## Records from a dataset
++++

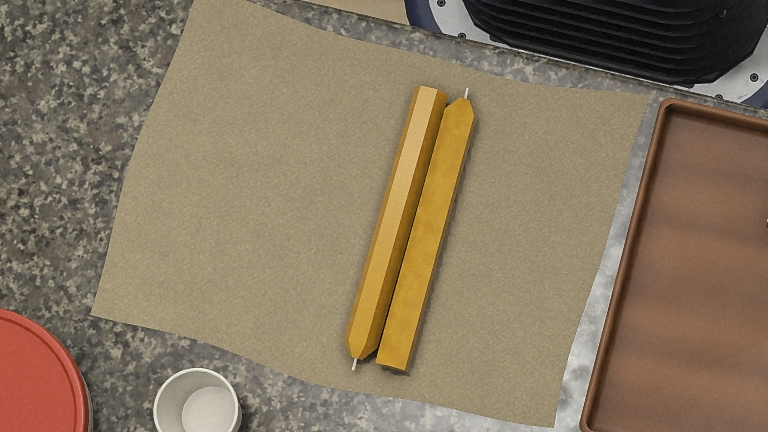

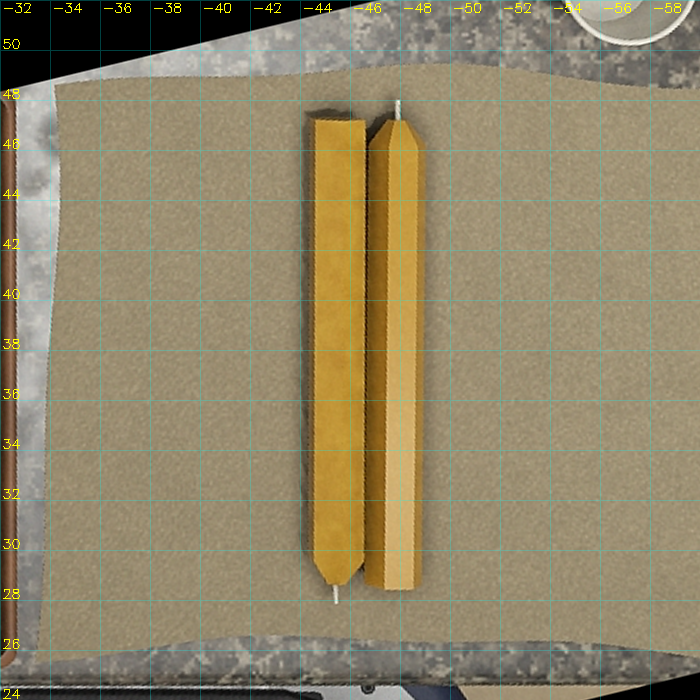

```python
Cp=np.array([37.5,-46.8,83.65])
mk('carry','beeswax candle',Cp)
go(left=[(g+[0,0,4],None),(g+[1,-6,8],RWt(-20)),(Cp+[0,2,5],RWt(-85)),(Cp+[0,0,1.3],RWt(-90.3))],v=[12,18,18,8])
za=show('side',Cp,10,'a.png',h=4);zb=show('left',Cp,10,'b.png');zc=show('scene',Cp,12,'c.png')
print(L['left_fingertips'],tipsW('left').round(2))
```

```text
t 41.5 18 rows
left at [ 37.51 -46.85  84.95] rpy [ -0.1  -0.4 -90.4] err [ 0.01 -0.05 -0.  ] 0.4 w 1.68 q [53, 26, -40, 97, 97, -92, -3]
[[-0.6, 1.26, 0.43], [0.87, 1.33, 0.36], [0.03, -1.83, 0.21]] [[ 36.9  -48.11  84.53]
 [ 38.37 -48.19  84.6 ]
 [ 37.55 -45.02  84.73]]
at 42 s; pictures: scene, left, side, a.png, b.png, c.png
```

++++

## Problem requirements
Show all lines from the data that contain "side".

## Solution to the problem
za=show('side',Cp,10,'a.png',h=4);zb=show('left',Cp,10,'b.png');zc=show('scene',Cp,12,'c.png')
at 42 s; pictures: scene, left, side, a.png, b.png, c.png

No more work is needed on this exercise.